Giorgio Carimati, plenipotenziario regista difensivo dei processi Solvay sparsi per la penisola, ha messo a punto con Bernard de Laguiche e Pierre Jaques Joris, i padroni belgi, imputati, una lettera ai giornali, a firma di Stefano Bigini, direttore dello stabilimento di Spinetta Marengo, anche lui imputato ad Alessandria, fra gli otto, per avvelenamento doloso delle acque e dolosa omessa bonifica: anche 15 anni di reclusione.
La lettera della multinazionale a firma Bigini non è una semplice e abbastanza maldestra autodifesa di un imputato, bensì vuole essere l’esplicita offerta manageriale di un finalizzato dialogo con le istituzioni locali.
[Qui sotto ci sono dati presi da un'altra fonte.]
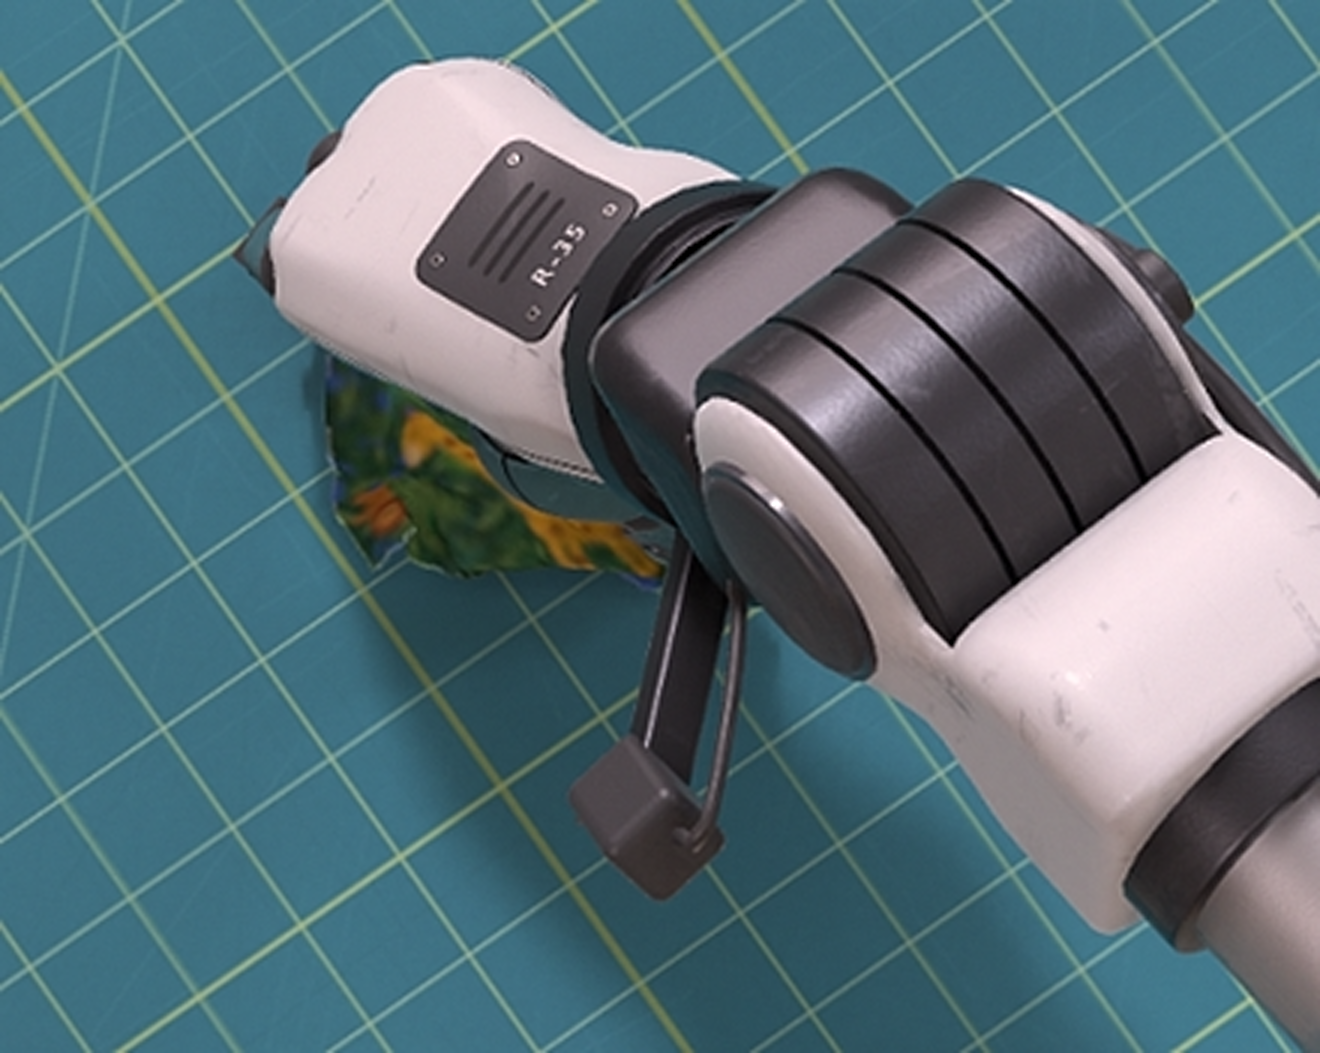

Fa infatti immediato riferimento alla precedente lettera aperta di SEL: “molto apprezzata”. Perché SEL assume questa importanza? Claudio Lombardi (SEL) era presidente della commissione ambiente del Comune di Alessandria: scomodo per le sue iniziative in relazione al territorio inquinato della Fraschetta. Promoveatur ut amoveatur, Lombardi è stato rimosso dalla sindaco Rossa e promosso a inoffensivo o comodo assessore all’ambiente. In più, SEL conta tra le proprie file l’ex assessore all’ambiente provinciale, Renzo Penna.
Se è chiaro questo filo rosso, è altrettanto palese l’oggetto dello scambio di messaggi: la bonifica del territorio dove sono sotterrate migliaia di tonnellate di almeno 21 veleni tossici e cancerogeni. Ovvero i costi di bonifica. Solvay tende a riproporre il famigeratissimo cosiddetto “Piano Amag” che essa aveva confezionato tramite l’ex presidente Repetto, con lo zampino famelico dell’Università locale. Si tratta di un business che, invece di eliminare gli inquinanti all’origine e a totale carico dell’inquinatore, li scarica all’esterno a spese della collettività inquinata, lascia i veleni dove sono sepolti, non li asporta dal terreno per la bonifica, ma cerca di raccoglierli quando sono già penetrati nelle falde acquifere. Però i 10 o 20 o 40 pozzi spurgo, cosiddetta “barriera”, non riusciranno mai a “succhiare” l’intera falda, ad intercettare ed eliminare totalmente i veleni di cromo e solventi clorurati. Mai, nei secoli a venire. Tramite questo palliativo, unito al monito occupazionale, Solvay potrebbe ritardare la prevista chiusura degli Algofreni e continuare a inquinare mentre la riduzione del danno sarebbe scaricata sulle casse pubbliche, con il contributo simbolico dell’azienda.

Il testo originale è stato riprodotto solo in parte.